4. 日本語教育・日本文化のサポート計画を立てる
インターナショナルスクールでは英語を中心とした教育が行われるため、日本語の学習が不足しやすい傾向にあります。そのため、国語や漢字、日本史や社会などが手薄になるケースも少なくありません。
対策として、学外で日常的に日本語に触れる機会を意識的に設けることが有効です。自宅学習等で漢字や国語を補完しながら、バランス良く子どもの学びを支えましょう。
5. 学費の長期的な負担を見通す
インターナショナルスクールでは公立学校と比較して年間の学費が高額になる傾向にあり、小学校段階から通わせる場合は長期間にわたる高額な費用が発生します。この費用負担が10年以上継続するケースも多く、総額では各家庭にとって大きな負担となるケースも少なくありません。
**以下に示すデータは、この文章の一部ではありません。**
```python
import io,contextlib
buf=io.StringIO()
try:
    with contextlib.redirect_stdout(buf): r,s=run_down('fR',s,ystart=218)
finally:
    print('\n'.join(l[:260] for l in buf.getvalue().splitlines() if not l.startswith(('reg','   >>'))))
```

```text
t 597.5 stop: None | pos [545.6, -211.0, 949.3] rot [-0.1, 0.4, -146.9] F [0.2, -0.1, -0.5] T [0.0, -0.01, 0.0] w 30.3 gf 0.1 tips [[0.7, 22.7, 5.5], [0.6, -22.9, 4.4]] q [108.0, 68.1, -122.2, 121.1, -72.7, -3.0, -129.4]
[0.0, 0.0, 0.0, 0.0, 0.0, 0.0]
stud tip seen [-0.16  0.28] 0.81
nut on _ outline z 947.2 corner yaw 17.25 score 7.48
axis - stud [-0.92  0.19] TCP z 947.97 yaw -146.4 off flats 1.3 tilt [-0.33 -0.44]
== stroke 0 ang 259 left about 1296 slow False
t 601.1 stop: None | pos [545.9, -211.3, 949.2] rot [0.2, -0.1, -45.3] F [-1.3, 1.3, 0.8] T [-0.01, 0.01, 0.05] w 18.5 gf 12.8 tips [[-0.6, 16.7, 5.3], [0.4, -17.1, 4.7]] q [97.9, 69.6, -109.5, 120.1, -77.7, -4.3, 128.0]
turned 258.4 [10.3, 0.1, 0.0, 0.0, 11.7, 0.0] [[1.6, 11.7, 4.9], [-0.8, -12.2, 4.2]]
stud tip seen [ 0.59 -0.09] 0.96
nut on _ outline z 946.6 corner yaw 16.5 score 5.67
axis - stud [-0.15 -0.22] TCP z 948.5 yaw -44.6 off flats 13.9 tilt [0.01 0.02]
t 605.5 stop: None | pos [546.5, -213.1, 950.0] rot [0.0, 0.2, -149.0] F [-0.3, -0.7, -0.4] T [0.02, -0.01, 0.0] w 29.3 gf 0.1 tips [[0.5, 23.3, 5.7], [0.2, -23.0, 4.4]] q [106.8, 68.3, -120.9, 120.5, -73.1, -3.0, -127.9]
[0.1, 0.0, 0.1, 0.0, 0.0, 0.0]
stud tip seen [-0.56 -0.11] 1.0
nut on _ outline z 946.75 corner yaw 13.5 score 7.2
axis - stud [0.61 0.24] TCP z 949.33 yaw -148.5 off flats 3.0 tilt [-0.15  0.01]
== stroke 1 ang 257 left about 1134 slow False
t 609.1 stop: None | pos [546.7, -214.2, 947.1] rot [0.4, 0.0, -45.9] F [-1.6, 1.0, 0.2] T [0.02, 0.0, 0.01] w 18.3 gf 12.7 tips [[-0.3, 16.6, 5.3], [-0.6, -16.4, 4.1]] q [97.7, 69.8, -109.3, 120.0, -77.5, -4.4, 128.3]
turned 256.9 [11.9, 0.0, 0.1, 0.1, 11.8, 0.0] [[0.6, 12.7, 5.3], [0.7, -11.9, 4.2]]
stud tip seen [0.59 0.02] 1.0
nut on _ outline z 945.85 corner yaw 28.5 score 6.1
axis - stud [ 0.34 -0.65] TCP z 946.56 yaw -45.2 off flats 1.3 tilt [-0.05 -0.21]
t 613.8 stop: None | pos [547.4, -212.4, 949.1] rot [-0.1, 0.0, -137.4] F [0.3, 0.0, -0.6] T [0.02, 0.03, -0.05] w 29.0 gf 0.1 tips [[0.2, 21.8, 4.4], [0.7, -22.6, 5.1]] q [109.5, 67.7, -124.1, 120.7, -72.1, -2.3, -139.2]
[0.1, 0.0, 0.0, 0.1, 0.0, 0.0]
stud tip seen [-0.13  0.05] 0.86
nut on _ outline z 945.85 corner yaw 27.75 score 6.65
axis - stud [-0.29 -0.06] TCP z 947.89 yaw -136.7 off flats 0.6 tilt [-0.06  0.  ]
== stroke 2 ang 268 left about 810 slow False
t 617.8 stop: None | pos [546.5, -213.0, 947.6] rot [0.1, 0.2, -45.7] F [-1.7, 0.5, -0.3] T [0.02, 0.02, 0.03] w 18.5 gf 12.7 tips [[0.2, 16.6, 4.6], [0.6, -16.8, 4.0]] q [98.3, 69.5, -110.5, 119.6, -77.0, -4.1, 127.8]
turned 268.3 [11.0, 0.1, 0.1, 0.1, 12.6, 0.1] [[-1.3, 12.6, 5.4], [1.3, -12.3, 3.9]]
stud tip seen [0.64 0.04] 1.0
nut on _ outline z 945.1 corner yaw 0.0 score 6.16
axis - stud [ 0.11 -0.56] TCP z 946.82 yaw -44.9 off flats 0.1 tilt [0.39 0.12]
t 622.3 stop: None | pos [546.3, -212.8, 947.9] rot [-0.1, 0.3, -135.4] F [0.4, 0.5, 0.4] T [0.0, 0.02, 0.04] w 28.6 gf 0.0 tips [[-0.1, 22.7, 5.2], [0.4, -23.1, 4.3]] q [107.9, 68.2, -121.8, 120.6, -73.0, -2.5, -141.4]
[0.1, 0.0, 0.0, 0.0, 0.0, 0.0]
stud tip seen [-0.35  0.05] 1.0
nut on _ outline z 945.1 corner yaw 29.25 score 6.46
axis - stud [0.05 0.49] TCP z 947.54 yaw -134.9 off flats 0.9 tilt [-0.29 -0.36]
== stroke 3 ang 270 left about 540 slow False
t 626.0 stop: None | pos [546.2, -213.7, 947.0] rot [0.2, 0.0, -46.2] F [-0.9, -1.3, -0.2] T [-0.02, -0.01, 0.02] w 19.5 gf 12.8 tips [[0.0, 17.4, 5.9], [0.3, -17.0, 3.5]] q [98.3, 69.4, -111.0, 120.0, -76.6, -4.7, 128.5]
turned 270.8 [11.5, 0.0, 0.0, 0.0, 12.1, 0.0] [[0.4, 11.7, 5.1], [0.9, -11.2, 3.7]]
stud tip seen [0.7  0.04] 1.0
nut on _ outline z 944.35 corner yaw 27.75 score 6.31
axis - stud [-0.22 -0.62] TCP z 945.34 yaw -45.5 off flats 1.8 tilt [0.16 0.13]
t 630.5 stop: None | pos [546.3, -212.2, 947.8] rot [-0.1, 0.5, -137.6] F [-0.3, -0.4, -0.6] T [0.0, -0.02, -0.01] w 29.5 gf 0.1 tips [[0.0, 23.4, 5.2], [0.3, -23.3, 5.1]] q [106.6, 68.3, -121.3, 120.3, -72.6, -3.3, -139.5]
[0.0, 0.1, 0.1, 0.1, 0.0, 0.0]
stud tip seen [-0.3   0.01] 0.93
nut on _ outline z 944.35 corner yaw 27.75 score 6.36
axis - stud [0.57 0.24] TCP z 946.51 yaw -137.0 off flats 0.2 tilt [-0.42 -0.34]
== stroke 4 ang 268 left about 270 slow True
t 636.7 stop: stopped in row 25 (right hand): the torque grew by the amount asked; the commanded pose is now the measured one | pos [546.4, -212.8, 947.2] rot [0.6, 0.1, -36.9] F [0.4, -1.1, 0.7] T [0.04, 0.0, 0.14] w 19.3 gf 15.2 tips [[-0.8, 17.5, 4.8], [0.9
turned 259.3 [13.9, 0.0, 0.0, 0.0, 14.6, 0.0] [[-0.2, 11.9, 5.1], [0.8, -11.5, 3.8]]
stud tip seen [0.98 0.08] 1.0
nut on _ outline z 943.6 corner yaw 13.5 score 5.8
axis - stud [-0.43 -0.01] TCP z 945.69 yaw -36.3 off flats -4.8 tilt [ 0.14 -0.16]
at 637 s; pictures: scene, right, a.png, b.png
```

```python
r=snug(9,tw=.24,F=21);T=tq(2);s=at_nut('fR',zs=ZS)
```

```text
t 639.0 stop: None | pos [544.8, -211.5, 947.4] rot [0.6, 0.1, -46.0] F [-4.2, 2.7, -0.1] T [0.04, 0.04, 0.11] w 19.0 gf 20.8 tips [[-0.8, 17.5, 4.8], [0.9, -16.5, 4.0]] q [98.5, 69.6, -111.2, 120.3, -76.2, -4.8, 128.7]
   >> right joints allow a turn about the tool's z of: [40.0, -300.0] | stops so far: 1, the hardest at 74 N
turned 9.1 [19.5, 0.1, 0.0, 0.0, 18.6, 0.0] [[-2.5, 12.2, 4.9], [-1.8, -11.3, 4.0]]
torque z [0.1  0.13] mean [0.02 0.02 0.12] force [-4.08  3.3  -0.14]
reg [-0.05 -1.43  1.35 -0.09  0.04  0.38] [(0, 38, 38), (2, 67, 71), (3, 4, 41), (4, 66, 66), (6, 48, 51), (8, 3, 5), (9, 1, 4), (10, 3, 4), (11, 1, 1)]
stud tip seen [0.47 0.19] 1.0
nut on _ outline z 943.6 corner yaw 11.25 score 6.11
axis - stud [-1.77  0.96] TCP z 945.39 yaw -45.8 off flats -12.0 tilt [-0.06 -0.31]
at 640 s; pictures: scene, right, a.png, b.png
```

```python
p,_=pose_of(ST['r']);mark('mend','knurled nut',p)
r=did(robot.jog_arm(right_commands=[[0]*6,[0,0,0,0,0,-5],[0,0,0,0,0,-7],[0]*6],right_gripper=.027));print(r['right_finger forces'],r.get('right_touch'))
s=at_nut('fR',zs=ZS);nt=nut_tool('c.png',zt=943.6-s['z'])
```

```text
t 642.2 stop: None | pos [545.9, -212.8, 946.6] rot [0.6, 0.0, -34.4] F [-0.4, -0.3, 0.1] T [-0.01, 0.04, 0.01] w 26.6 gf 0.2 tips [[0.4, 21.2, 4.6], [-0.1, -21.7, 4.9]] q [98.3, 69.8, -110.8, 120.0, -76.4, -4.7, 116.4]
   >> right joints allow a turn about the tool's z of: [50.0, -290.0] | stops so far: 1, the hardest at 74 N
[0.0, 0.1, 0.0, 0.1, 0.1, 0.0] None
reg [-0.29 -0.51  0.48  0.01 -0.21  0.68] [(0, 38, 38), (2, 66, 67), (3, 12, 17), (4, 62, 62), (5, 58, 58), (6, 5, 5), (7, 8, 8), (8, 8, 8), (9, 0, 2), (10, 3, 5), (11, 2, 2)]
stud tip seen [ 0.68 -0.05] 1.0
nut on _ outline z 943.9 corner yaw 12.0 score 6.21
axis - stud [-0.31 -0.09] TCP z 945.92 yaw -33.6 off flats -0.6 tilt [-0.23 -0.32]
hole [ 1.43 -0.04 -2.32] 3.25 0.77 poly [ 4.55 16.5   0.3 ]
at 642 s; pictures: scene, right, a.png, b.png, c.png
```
英語力の維持や補強のために家庭教師や塾を利用する場合には、さらに追加費用がかかる点にも注意が必要です。
インターナショナルスクールに通わせる前に、通学に伴う交通費や教材費なども含めた全体のコストを事前に試算しておき、無理のない資金計画を立てて、子どもへの継続的な学びの環境を支えましょう。
まとめ

インターナショナルスクールと義務教育の関係は、国籍や学校の法的区分によって大きく異なります。
「義務教育はどうなるのか」、「日本の学校と両立できるのか」といった疑問は多くの保護者が抱えるものですが、その答えは一律ではありません。
お住まいの自治体や入学する学校ごとに定められた制度や対応方針によっても状況が変わるため、正確な情報を得ることが重要です。最も確実な方法は、実際にスクールを訪問し、教育内容や制度面について直接確認することです。